The man breaking World Cup records starts every morning at home with something utterly ordinary. Lionel Messi, Argentina's captain and 2022 world champion, reveals his breakfast: toast with dulce de leche and mate. Nothing more.

At nearly 39, Messi still plays incredibly - he recently became the top scorer in World Cup history with 18 goals. But he starts the morning the same as millions of Argentines: with a spread of caramelised milk and the traditional mate drink, always with the family, with his wife Antonela and their three children. It's a breakfast that ties him to his childhood in Rosario, not to his status as a star.

During tournaments he follows a stricter regime - combining carbohydrates with proteins and limiting calories and sweets. But he has never hidden his weakness for chocolate, ice cream and dulce de leche. And he isn't alone: Argentina produces 140,000 tonnes of dulce de leche a year, and every Argentine eats 3.5 kilograms of it annually.

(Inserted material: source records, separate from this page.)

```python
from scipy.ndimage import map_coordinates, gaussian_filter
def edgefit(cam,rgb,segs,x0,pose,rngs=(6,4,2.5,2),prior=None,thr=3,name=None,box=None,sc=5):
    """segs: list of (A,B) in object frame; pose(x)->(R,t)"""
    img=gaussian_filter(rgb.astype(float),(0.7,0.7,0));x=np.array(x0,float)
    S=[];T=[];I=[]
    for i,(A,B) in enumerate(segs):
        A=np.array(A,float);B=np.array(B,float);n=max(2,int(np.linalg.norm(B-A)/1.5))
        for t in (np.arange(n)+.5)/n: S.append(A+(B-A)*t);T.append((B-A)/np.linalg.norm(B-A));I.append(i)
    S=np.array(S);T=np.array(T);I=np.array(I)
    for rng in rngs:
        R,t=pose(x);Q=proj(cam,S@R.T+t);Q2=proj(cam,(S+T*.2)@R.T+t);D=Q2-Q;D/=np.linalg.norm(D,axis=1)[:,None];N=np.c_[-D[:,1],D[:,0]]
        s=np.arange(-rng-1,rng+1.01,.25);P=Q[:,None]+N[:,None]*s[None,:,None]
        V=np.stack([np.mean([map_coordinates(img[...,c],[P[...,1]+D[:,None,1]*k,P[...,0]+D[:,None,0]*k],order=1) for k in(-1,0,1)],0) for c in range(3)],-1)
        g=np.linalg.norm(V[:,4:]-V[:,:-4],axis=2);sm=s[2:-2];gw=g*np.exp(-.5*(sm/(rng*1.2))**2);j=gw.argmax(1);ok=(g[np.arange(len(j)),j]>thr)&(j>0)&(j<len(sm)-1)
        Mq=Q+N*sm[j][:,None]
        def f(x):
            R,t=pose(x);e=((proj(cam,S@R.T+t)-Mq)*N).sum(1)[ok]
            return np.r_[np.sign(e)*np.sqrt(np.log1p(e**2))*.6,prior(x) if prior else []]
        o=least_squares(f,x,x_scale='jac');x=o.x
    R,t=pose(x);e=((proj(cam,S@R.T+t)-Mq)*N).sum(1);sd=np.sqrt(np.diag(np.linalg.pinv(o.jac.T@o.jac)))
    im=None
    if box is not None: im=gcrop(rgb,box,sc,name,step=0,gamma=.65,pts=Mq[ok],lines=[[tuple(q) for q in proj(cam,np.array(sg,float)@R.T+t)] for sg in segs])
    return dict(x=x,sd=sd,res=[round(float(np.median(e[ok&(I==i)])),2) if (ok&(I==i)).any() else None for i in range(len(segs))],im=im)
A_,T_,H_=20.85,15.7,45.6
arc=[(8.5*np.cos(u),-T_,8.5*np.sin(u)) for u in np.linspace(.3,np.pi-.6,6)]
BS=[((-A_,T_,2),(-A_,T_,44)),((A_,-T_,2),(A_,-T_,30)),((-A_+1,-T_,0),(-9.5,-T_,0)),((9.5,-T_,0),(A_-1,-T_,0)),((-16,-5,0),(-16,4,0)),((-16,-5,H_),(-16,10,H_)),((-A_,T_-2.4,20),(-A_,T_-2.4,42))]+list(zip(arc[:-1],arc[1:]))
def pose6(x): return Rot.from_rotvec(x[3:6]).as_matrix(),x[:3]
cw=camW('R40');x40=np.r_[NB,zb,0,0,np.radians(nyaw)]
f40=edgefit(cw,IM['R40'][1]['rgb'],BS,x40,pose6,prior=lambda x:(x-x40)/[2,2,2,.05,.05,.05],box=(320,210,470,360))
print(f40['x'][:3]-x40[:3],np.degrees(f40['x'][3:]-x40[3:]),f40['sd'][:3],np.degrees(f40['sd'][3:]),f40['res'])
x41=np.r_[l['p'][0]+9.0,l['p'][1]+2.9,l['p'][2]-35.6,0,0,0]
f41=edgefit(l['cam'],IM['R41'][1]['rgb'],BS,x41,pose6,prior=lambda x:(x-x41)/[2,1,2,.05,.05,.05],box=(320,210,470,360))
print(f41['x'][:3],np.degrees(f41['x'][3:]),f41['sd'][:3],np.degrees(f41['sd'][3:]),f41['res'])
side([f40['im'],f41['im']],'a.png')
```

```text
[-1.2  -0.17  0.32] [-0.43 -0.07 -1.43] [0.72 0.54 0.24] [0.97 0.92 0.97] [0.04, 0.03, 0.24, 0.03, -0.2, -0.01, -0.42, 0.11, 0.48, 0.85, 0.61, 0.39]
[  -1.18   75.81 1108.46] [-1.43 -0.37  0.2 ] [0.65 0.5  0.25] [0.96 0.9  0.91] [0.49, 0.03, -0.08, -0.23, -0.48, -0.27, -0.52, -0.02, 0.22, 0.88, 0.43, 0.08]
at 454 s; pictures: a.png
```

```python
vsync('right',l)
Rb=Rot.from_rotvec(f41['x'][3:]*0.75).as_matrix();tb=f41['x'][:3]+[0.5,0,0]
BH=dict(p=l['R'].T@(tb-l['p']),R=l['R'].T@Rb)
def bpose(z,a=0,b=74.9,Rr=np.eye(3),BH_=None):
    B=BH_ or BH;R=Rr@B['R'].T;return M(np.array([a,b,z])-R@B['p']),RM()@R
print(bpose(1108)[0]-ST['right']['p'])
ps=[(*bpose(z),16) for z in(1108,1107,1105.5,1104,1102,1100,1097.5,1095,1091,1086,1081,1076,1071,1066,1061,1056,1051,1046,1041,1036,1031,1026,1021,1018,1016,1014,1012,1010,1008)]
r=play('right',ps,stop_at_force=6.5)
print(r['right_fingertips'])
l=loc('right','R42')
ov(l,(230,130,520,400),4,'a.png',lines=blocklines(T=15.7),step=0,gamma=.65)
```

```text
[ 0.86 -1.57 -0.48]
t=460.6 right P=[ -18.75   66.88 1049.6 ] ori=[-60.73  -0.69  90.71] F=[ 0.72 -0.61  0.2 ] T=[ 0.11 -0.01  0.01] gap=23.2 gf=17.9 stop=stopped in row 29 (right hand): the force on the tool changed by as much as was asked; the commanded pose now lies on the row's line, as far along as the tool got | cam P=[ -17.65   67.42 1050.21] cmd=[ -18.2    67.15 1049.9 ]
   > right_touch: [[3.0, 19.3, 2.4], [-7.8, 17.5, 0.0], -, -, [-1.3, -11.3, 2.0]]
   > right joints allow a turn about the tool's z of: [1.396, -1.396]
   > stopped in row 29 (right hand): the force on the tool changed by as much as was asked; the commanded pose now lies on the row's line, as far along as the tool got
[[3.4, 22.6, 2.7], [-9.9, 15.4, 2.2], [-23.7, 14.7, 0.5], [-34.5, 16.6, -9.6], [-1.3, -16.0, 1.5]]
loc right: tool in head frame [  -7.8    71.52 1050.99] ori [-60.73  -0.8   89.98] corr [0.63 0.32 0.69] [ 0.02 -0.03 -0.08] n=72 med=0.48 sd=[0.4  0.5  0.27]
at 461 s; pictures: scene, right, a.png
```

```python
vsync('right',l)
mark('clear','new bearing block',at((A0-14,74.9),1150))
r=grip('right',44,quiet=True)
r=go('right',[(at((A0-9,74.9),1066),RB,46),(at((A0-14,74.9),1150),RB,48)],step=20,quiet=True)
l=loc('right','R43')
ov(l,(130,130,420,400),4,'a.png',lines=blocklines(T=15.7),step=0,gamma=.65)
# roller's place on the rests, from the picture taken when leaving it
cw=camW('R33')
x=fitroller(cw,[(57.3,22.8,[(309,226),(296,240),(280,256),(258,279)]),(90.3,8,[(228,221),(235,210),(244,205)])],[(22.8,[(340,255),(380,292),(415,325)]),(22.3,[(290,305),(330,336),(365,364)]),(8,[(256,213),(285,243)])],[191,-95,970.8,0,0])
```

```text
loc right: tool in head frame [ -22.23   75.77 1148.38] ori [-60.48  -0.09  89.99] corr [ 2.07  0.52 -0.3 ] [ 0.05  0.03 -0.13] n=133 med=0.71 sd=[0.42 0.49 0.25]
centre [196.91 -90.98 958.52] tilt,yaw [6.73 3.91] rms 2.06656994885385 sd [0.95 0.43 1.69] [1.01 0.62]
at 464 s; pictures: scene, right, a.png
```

There's something reassuring in the fact that the best footballer of his generation doesn't breakfast on some laboratory protein powder, but on toast with something sweet and a cup of mate with the family. A table culture that doesn't change, no matter the money and the fame. Maybe that's exactly it - the feeling that some things stay the same - that keeps him on the pitch when everyone else has already given up.